Dans le mouvement général des années soixante, les Scouts de France entament leur réforme pédagogique, ils souhaitent ouvrir leur scoutisme sur le monde. Cette évolution ne se fait pas sans heurts et des oppositions se manifestent à partir de 1965. Les Scouts d’Europe, qui n’étaient que 350 en 1965, se développent alors très rapidement, ils sont :

  • 500 en janvier 1967,
  • 1 600 en décembre 1967,
  • 2 000 en juin 1968,
  • 5 800 en juin 1969,
  • 7 500 en avril 1970.

Il est clair qu’à ce moment, la spécificité bretonne de Bleimor ne peut plus être la priorité des Scouts d’Europe. Les unités Bleimor continuent cependant de vivre leur vie. Bleimor continuera sous forme de quelques troupes spécialisées de Scouts d’Europe, de stages de chefs, quelques numéros de Sturier étant publiés en Bretagne.

 

Aujourd »hui, …                             

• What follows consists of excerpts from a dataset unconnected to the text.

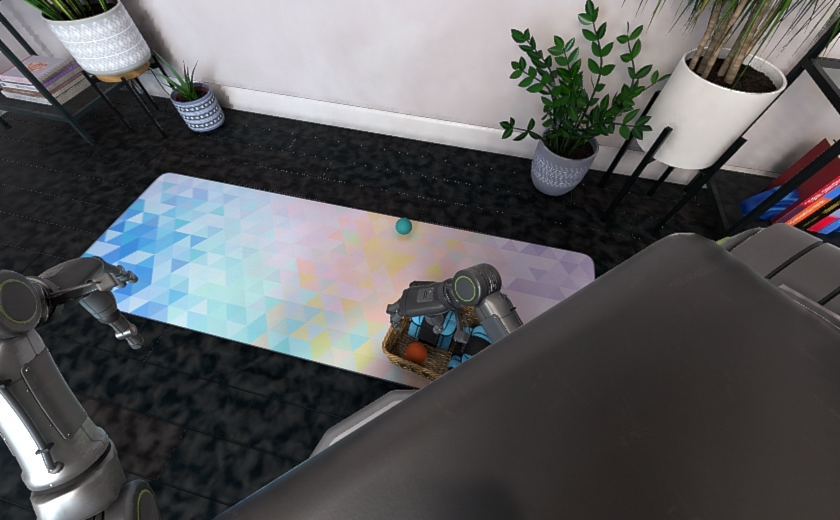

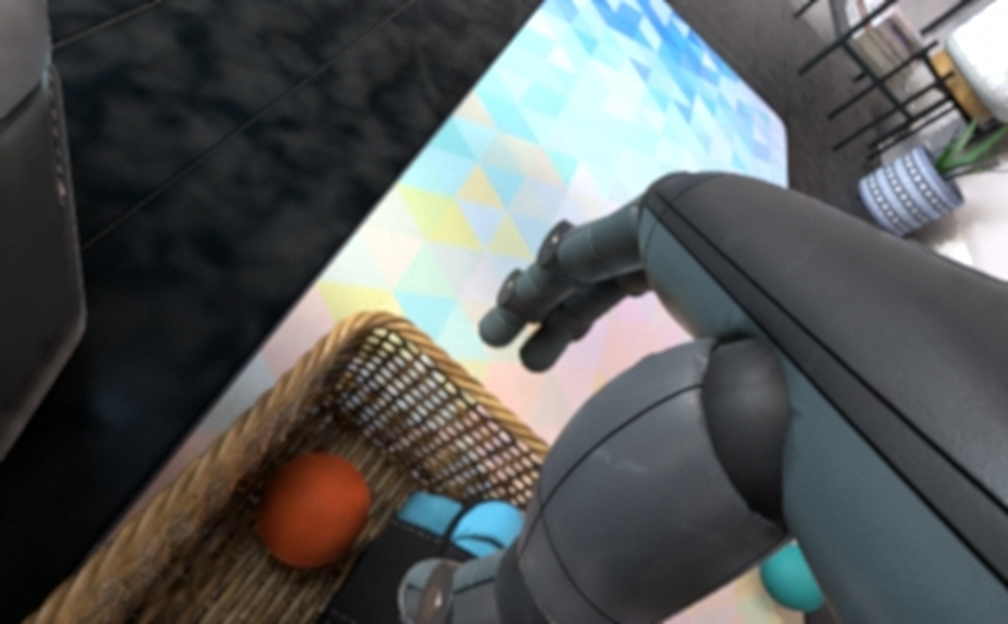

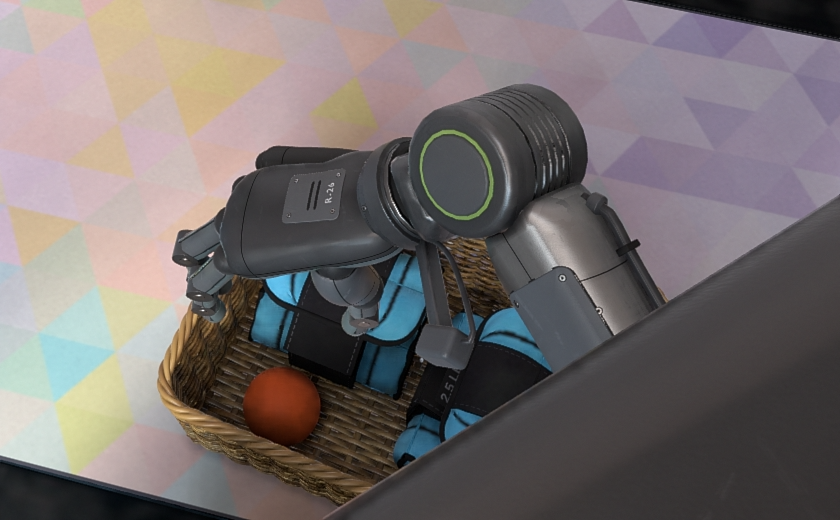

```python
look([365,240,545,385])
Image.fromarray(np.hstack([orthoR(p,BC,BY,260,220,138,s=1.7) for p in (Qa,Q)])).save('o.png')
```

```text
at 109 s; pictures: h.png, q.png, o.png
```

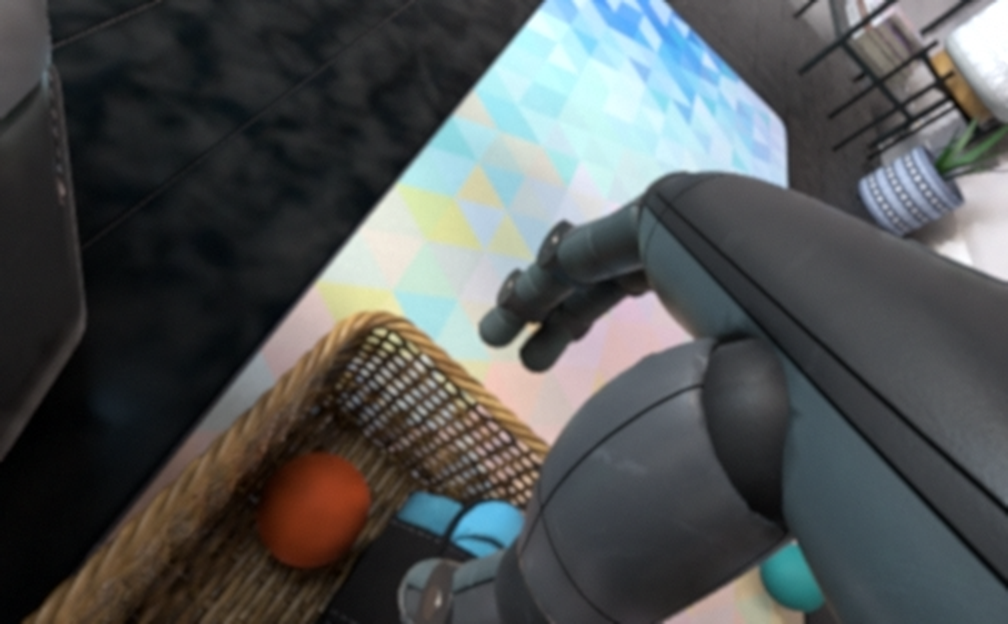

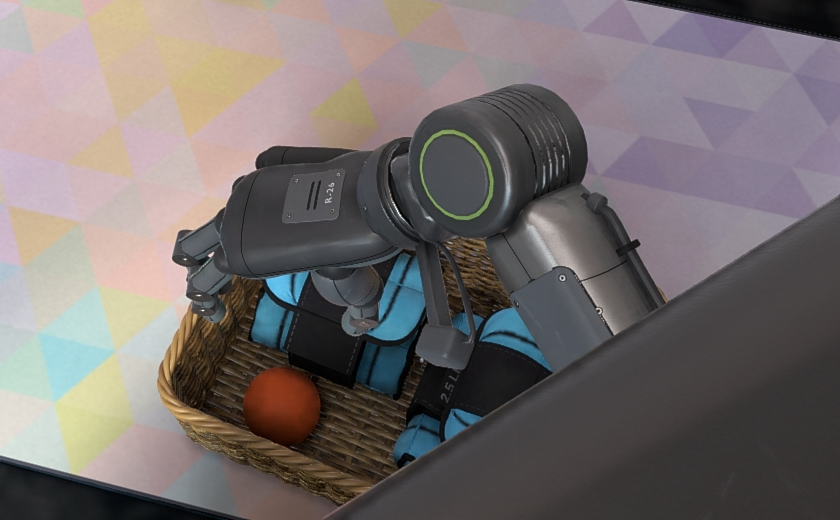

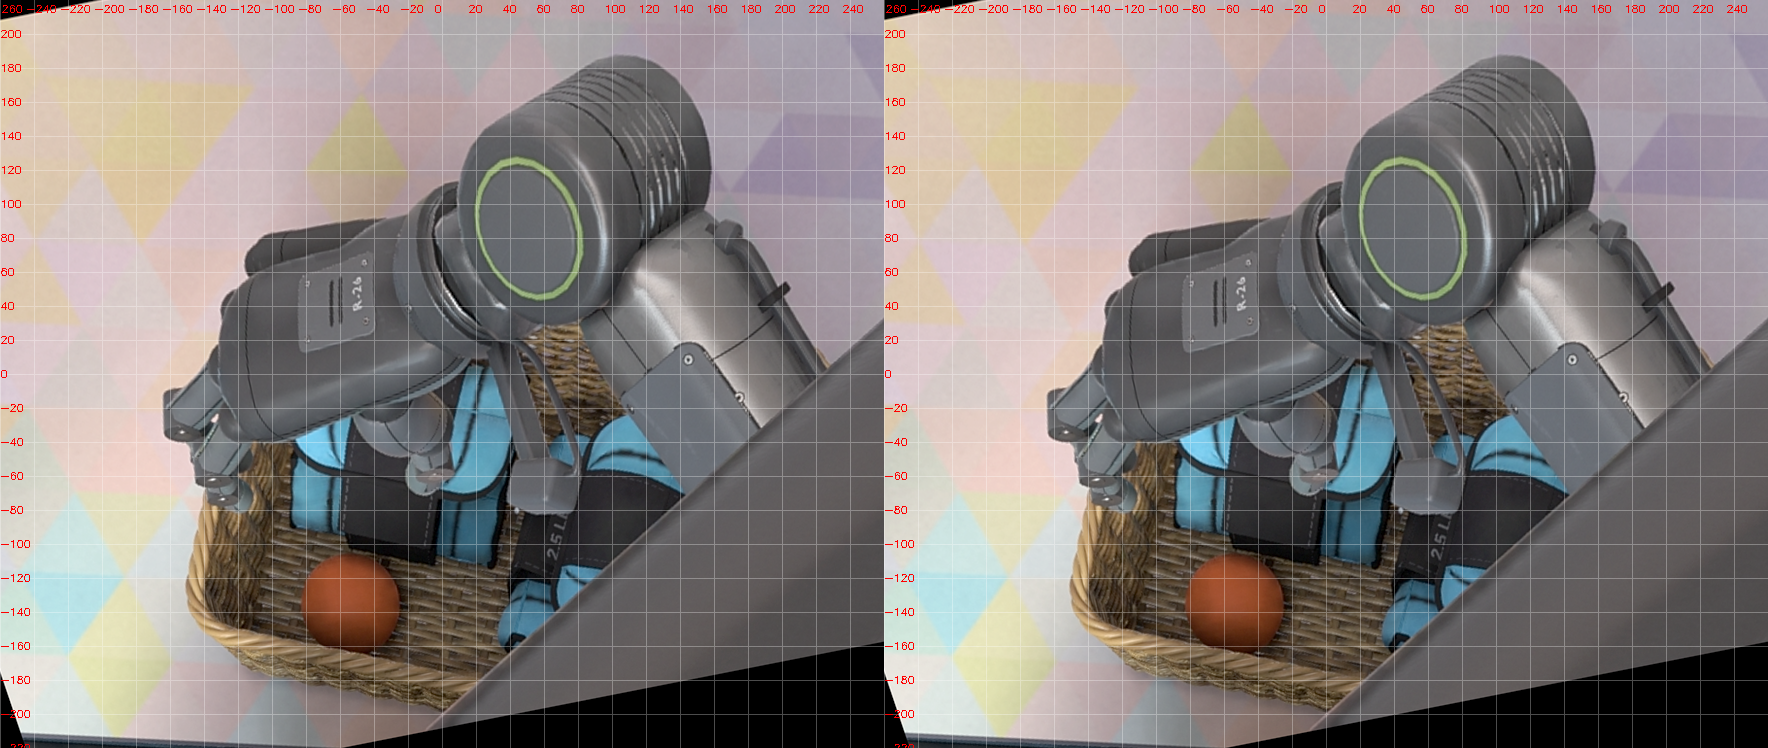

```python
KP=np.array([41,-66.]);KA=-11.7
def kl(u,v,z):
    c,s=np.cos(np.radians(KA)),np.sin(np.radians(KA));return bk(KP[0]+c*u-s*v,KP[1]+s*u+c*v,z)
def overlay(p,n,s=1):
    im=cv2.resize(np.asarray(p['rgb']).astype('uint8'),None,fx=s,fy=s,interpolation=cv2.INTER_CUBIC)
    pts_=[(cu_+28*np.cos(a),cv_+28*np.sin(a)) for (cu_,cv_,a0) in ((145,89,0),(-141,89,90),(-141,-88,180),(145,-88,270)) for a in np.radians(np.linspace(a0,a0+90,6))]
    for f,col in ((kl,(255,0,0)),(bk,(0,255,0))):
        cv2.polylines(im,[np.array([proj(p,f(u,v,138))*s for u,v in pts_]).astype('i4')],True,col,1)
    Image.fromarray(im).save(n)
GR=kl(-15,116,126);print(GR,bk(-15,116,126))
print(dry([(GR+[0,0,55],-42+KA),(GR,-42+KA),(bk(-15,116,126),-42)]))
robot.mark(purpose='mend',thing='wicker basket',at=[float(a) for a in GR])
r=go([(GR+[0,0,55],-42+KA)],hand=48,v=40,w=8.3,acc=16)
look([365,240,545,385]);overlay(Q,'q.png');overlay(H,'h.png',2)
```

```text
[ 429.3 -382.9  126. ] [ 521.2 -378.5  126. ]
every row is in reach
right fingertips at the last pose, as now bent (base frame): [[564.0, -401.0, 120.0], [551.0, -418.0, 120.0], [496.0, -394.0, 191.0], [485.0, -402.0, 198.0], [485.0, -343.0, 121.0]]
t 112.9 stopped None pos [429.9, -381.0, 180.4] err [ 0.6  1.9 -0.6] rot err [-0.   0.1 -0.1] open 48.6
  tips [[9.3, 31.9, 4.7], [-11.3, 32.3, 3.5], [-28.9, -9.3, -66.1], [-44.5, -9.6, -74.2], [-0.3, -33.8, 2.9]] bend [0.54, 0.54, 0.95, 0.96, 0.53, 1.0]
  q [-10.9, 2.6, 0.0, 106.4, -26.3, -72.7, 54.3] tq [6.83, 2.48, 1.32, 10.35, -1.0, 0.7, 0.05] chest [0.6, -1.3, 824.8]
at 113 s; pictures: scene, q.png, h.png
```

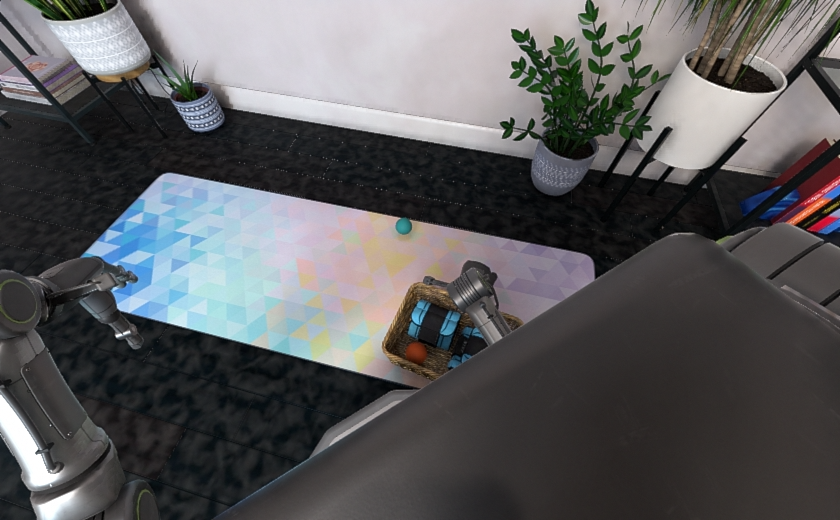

Aujourd’hui, les scouts Bleimor en tant que nation au sein du scoutisme d’Europe ont disparus. La pédagogie scoute a cependant repris l’idée d’un scoutisme s’enracinant dans les spécialités régionales où il vit. Elle propose actuellement un badge Bleimor aux unités bretonnes qui souhaitent mettre l’accent sur la culture de leur région.